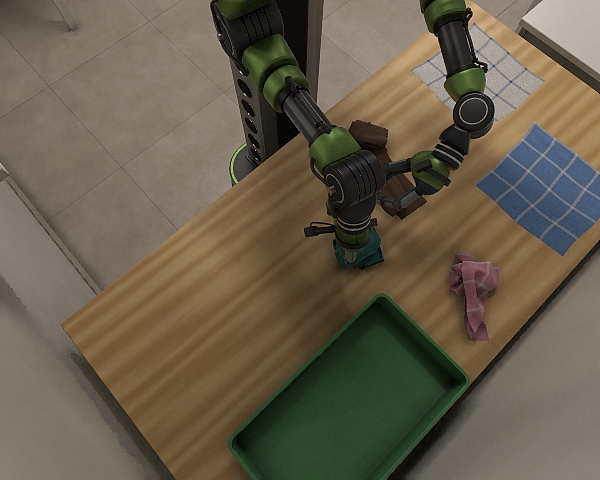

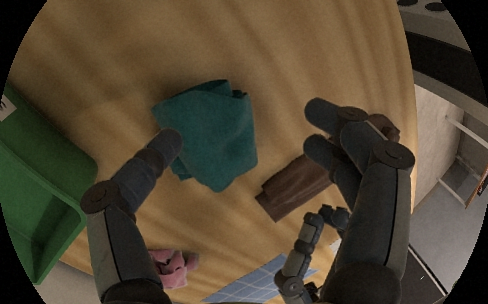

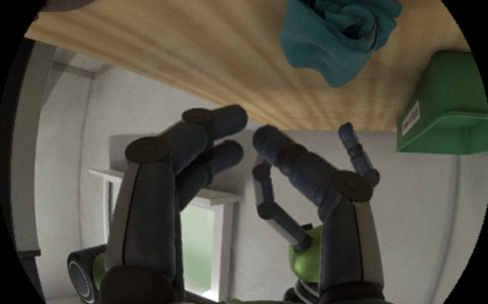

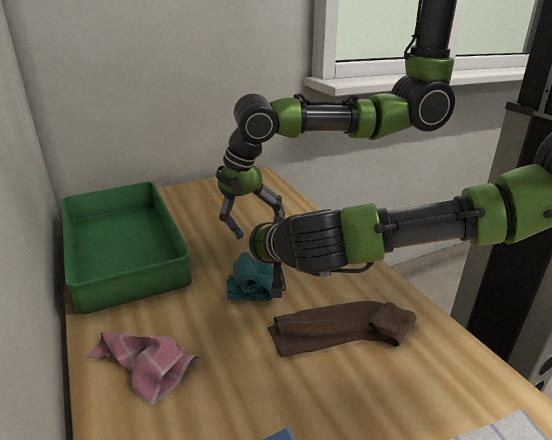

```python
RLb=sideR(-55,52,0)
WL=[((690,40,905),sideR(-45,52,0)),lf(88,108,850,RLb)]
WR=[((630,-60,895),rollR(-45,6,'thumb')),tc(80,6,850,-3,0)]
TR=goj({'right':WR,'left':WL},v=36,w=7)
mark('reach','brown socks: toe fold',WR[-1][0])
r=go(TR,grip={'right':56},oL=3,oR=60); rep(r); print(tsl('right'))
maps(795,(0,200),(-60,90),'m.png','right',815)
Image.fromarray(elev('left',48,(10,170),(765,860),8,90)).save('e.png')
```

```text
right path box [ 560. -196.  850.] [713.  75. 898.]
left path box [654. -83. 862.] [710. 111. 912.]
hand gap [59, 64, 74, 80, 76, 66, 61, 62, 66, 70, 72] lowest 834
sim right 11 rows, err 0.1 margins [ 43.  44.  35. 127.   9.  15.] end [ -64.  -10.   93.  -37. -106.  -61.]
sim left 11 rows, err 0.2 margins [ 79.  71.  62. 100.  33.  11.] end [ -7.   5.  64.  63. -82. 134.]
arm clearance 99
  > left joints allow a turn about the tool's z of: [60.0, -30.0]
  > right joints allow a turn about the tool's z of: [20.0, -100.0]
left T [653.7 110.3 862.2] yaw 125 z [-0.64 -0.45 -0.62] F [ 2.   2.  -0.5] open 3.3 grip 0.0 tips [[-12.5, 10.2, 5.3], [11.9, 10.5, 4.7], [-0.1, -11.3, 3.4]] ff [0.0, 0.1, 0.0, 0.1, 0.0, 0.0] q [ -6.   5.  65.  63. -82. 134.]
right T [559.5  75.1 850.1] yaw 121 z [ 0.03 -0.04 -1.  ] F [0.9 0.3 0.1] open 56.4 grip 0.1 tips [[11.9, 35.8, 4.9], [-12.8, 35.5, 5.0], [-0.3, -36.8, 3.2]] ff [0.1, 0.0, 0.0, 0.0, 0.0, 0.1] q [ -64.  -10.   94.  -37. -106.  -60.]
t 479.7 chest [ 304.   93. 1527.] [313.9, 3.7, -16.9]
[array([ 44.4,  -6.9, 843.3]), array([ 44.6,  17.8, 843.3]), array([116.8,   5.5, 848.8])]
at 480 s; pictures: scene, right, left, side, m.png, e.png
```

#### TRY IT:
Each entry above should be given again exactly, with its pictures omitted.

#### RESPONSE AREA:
```python
RLb=sideR(-55,52,0)
WL=[((690,40,905),sideR(-45,52,0)),lf(88,108,850,RLb)]
WR=[((630,-60,895),rollR(-45,6,'thumb')),tc(80,6,850,-3,0)]
TR=goj({'right':WR,'left':WL},v=36,w=7)
mark('reach','brown socks: toe fold',WR[-1][0])
r=go(TR,grip={'right':56},oL=3,oR=60); rep(r); print(tsl('right'))
maps(795,(0,200),(-60,90),'m.png','right',815)
Image.fromarray(elev('left',48,(10,170),(765,860),8,90)).save('e.png')
```

```text
right path box [ 560. -196.  850.] [713.  75. 898.]
left path box [654. -83. 862.] [710. 111. 912.]
hand gap [59, 64, 74, 80, 76, 66, 61, 62, 66, 70, 72] lowest 834
sim right 11 rows, err 0.1 margins [ 43.  44.  35. 127.   9.  15.] end [ -64.  -10.   93.  -37. -106.  -61.]
sim left 11 rows, err 0.2 margins [ 79.  71.  62. 100.  33.  11.] end [ -7.   5.  64.  63. -82. 134.]
arm clearance 99
  > left joints allow a turn about the tool's z of: [60.0, -30.0]
  > right joints allow a turn about the tool's z of: [20.0, -100.0]
left T [653.7 110.3 862.2] yaw 125 z [-0.64 -0.45 -0.62] F [ 2.   2.  -0.5] open 3.3 grip 0.0 tips [[-12.5, 10.2, 5.3], [11.9, 10.5, 4.7], [-0.1, -11.3, 3.4]] ff [0.0, 0.1, 0.0, 0.1, 0.0, 0.0] q [ -6.   5.  65.  63. -82. 134.]
right T [559.5  75.1 850.1] yaw 121 z [ 0.03 -0.04 -1.  ] F [0.9 0.3 0.1] open 56.4 grip 0.1 tips [[11.9, 35.8, 4.9], [-12.8, 35.5, 5.0], [-0.3, -36.8, 3.2]] ff [0.1, 0.0, 0.0, 0.0, 0.0, 0.1] q [ -64.  -10.   94.  -37. -106.  -60.]
t 479.7 chest [ 304.   93. 1527.] [313.9, 3.7, -16.9]
[array([ 44.4,  -6.9, 843.3]), array([ 44.6,  17.8, 843.3]), array([116.8,   5.5, 848.8])]
at 480 s; pictures: scene, right, left, side, m.png, e.png
```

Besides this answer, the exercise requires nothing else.